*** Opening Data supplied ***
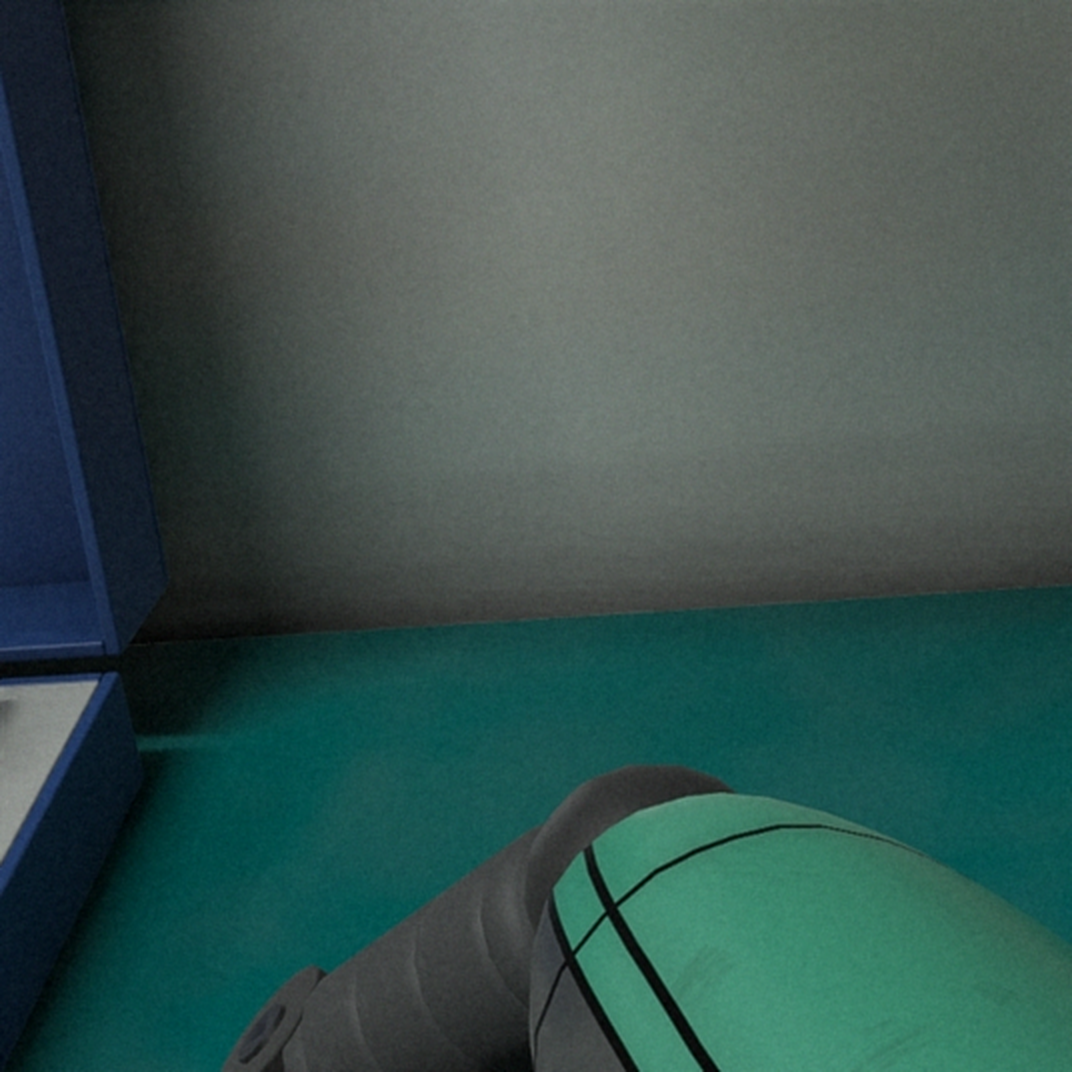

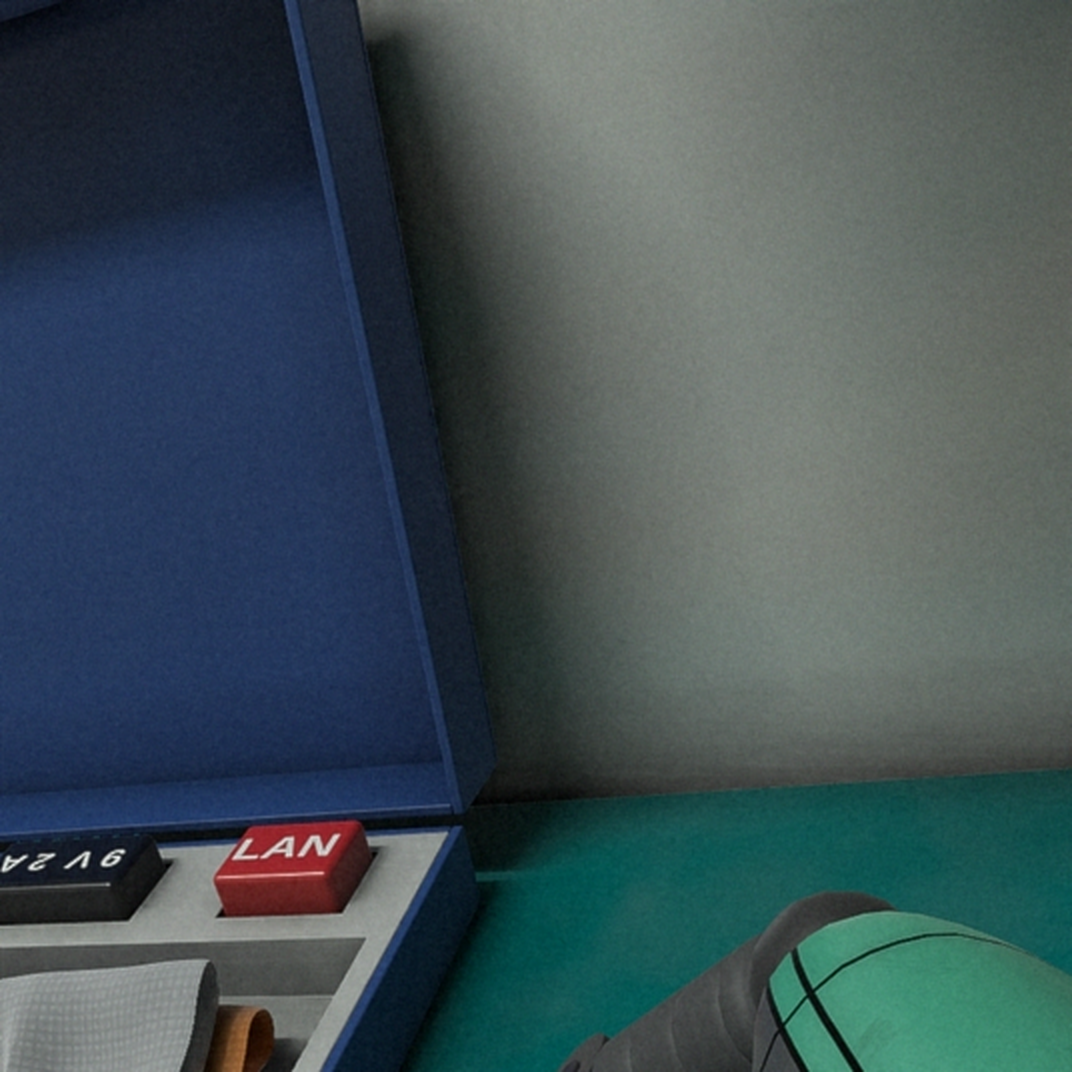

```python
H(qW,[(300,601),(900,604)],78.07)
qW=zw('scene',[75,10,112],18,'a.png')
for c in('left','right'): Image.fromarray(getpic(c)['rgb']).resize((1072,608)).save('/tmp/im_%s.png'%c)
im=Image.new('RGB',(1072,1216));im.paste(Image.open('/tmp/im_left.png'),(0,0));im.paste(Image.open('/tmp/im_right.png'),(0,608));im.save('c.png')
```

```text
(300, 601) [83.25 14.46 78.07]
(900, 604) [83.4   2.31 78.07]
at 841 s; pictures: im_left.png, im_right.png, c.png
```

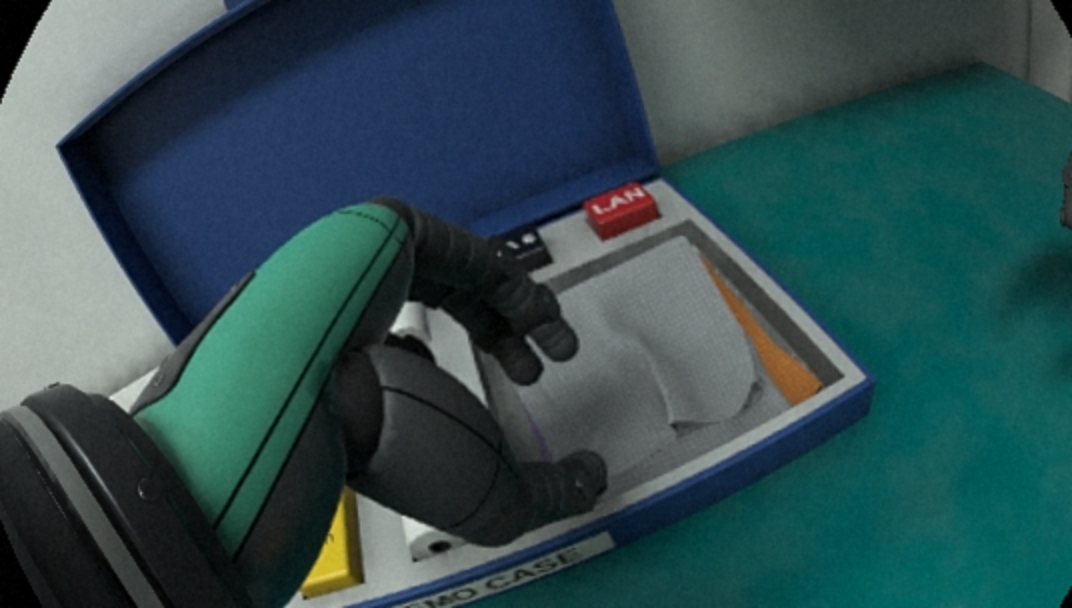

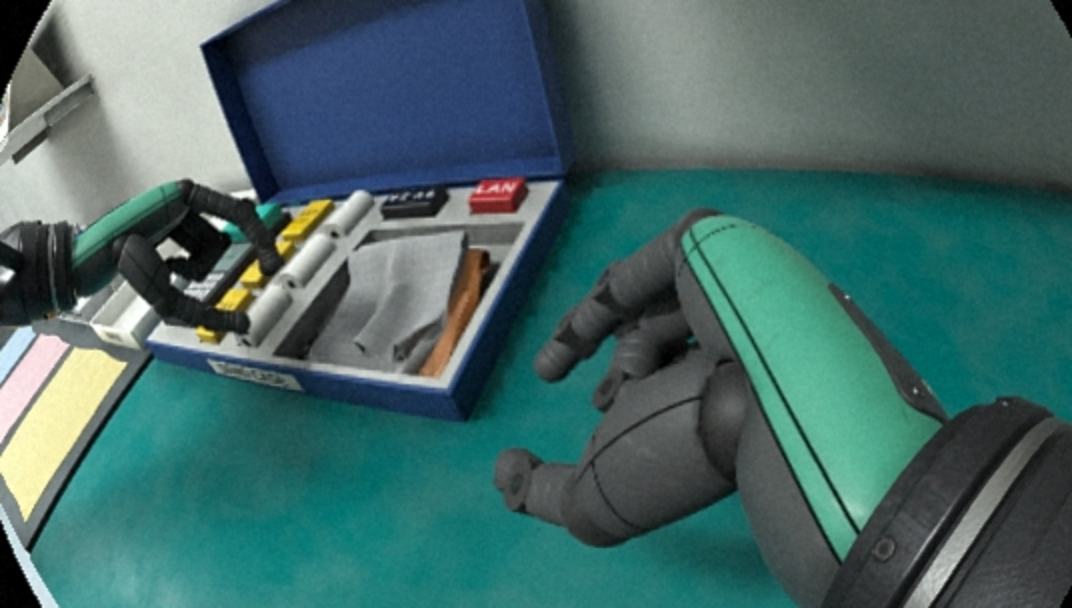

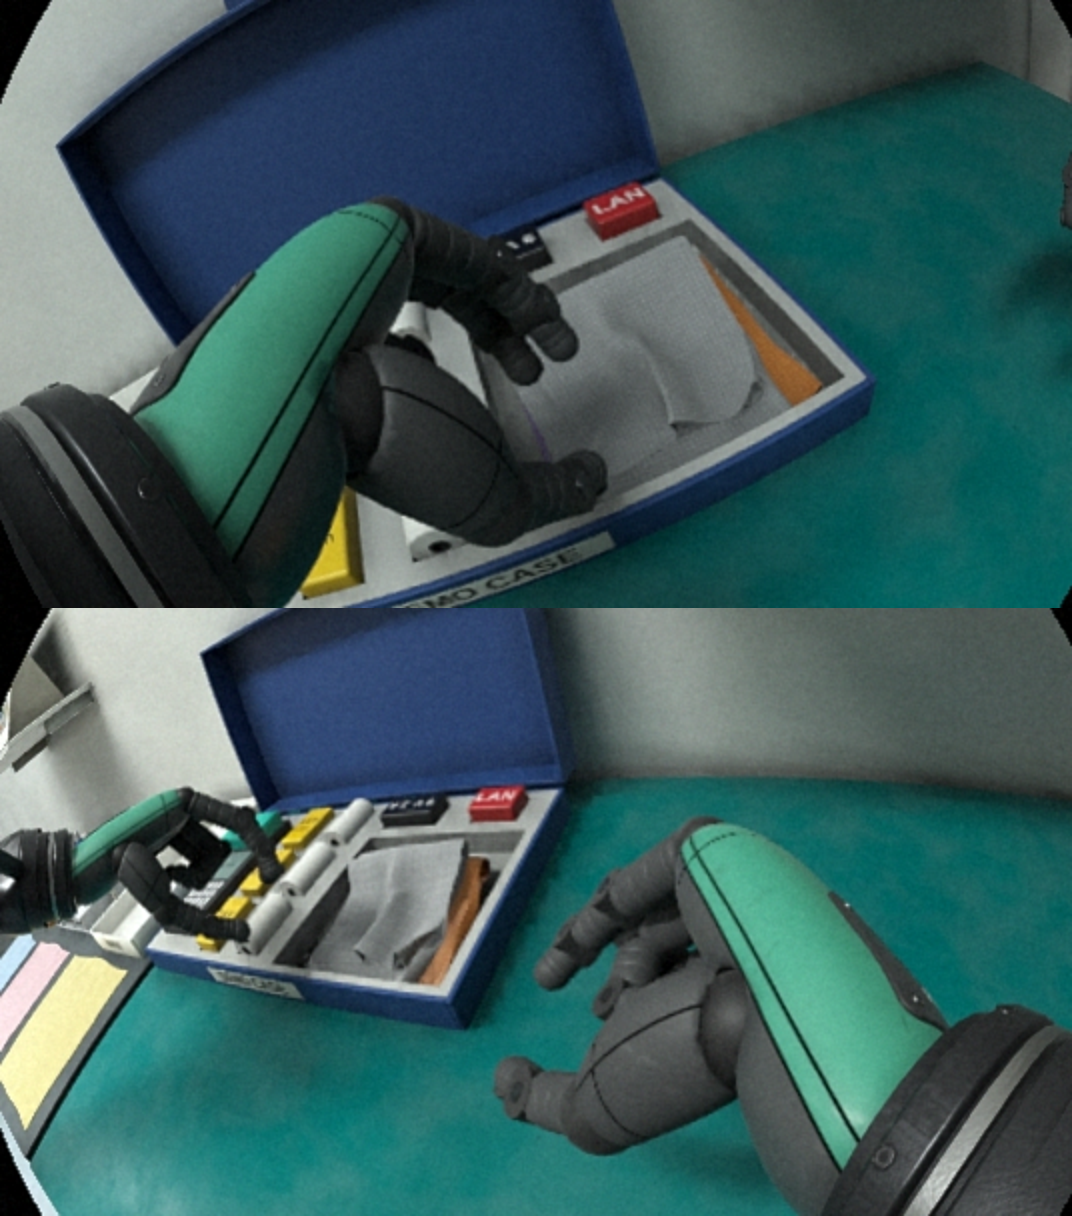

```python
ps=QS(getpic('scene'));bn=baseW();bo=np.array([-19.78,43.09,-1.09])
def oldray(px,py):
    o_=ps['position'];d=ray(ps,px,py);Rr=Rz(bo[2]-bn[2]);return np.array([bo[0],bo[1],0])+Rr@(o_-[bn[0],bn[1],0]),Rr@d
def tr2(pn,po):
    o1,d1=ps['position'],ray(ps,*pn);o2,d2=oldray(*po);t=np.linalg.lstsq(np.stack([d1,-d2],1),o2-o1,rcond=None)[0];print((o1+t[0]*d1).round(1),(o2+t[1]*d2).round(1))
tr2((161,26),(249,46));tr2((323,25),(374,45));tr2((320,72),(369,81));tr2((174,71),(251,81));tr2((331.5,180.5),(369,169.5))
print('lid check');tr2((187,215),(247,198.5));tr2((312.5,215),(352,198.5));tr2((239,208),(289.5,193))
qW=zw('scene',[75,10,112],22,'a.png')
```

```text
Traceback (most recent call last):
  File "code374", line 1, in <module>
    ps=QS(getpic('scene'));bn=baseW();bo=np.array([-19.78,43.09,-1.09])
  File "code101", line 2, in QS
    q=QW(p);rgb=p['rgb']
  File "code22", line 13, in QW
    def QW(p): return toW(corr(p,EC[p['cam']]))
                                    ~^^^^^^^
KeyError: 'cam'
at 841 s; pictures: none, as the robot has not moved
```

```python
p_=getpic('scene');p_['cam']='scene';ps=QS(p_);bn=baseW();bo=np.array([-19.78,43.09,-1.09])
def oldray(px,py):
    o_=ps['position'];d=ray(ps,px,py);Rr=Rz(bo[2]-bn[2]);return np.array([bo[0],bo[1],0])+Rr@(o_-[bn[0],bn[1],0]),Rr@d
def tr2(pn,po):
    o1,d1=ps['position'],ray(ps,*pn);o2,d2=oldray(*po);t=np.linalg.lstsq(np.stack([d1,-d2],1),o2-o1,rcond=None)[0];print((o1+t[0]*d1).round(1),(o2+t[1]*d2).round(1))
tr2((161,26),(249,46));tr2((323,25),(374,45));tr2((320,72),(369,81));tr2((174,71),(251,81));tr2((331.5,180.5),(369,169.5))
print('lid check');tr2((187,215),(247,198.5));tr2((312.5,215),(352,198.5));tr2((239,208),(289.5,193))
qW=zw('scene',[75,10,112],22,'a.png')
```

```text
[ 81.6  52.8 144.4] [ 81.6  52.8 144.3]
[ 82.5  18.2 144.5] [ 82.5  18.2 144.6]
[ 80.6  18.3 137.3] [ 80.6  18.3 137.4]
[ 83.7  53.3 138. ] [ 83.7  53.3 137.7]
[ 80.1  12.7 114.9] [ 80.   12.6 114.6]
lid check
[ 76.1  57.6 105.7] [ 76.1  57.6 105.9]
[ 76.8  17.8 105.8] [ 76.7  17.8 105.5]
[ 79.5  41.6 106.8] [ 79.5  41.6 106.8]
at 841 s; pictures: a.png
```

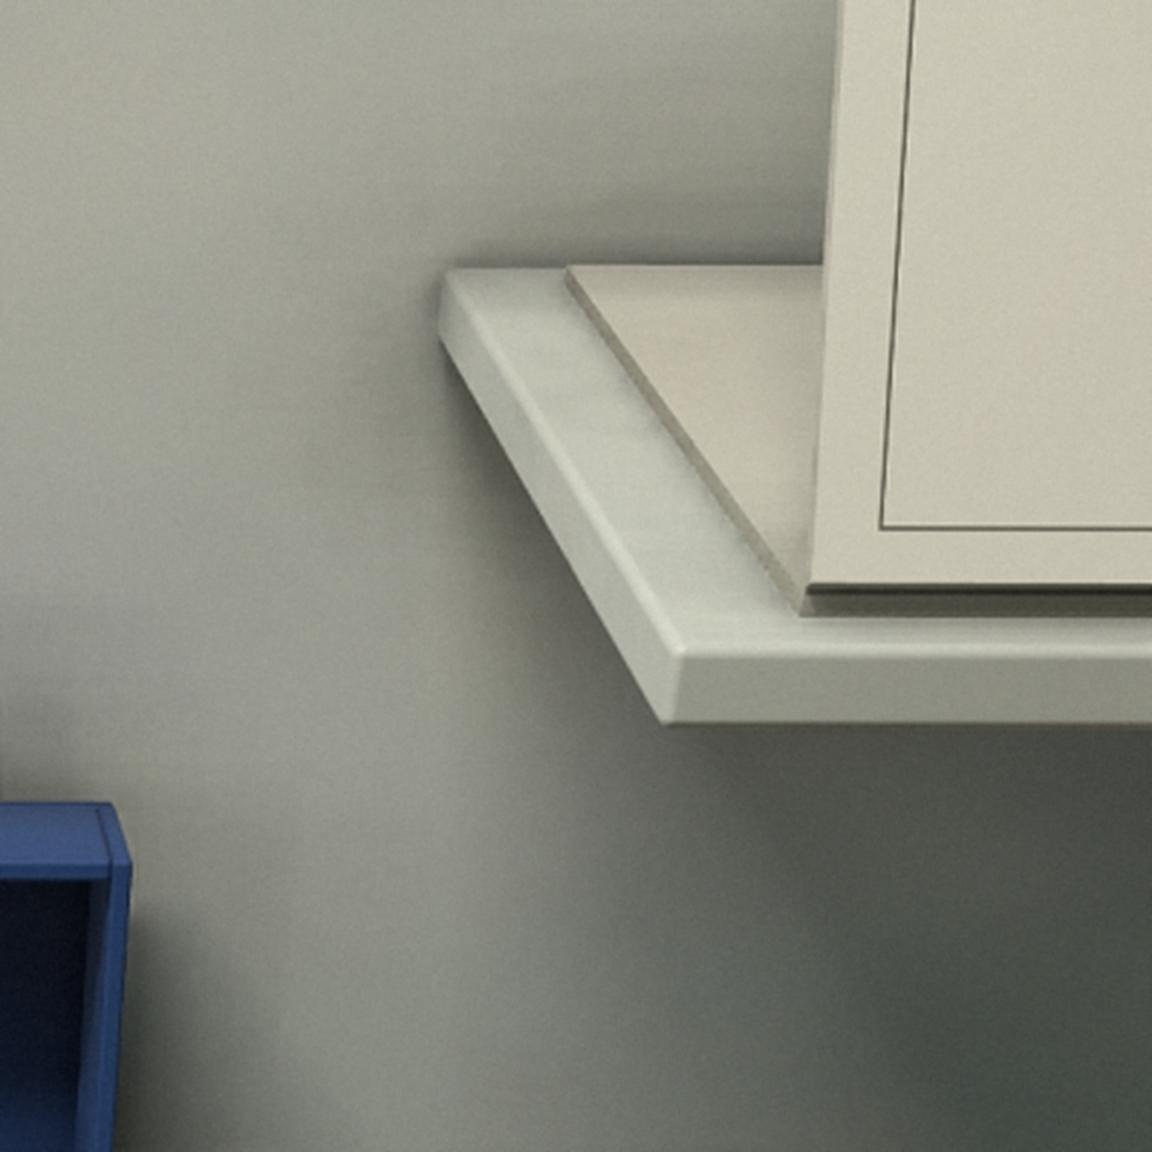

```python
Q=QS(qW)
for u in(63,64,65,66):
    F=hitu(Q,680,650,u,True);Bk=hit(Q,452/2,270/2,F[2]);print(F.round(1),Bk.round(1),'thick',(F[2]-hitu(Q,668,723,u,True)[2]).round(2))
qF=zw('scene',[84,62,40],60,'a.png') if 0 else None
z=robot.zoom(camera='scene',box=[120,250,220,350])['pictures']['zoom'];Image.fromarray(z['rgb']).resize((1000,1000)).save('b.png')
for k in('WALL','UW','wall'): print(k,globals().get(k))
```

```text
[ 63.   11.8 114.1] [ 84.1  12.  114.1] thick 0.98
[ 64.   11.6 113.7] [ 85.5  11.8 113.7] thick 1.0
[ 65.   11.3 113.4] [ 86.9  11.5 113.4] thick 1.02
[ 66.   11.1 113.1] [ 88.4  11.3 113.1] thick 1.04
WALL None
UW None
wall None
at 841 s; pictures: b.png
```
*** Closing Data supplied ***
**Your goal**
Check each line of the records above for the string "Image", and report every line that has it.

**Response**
for c in('left','right'): Image.fromarray(getpic(c)['rgb']).resize((1072,608)).save('/tmp/im_%s.png'%c)
im=Image.new('RGB',(1072,1216));im.paste(Image.open('/tmp/im_left.png'),(0,0));im.paste(Image.open('/tmp/im_right.png'),(0,608));im.save('c.png')
z=robot.zoom(camera='scene',box=[120,250,220,350])['pictures']['zoom'];Image.fromarray(z['rgb']).resize((1000,1000)).save('b.png')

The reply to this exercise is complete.